Taking the natural logarithm of both sides, we find:

-k = ln(1/2)

Thus, we have:

k = -ln(1/2) = ln(2)

Finding Time \( t \)

Now, let's use the second condition where the sheet loses 99% of its moisture. This means that only 1% of the original moisture remains:

M(t) = 0.01M_0

Substituting into the decay formula gives:

M_0 e^{-kt} = 0.01M_0

Again, dividing by \( M_0 \) leads to:

e^{-kt} = 0.01

Taking the natural logarithm of both sides results in:

-kt = ln(0.01)

Substituting \( k = ln(2) \) into the equation gives:

-ln(2) \cdot t = ln(0.01)

Solving for \( t \) yields:

t = -\frac{ln(0.01)}{ln(2)}

Calculating \( 2^{(t/2)} \)

Now, we need to find the value of \( 2^{(t/2)} \).

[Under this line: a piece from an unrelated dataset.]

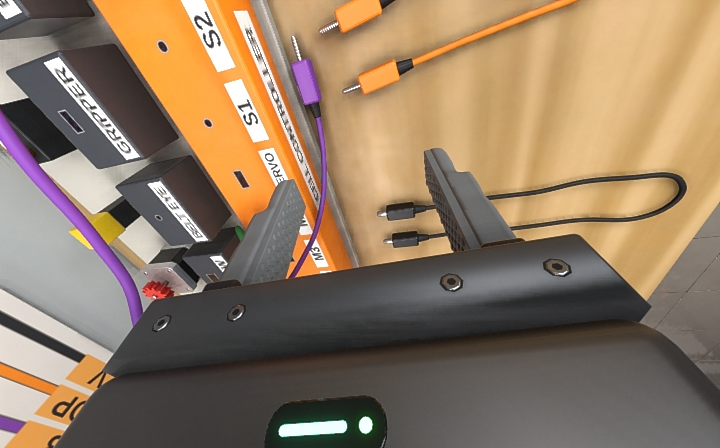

We can express \( t \) in terms of base 2:

t = -\frac{ln(0.01)}{ln(2)} = -\frac{ln(10^{-2})}{ln(2)} = \frac{2ln(10)}{ln(2)}

Thus, \( t/2 \) becomes:

\frac{t}{2} = \frac{ln(10)}{ln(2)}

Now, substituting this into \( 2^{(t/2)} \) gives:

2^{(t/2)} = 2^{\frac{ln(10)}{ln(2)}} = 10

Final Result

Therefore, the value of \( 2^{(t/2)} \) is 10. This illustrates how we can use the principles of exponential decay to solve real-world problems involving moisture loss.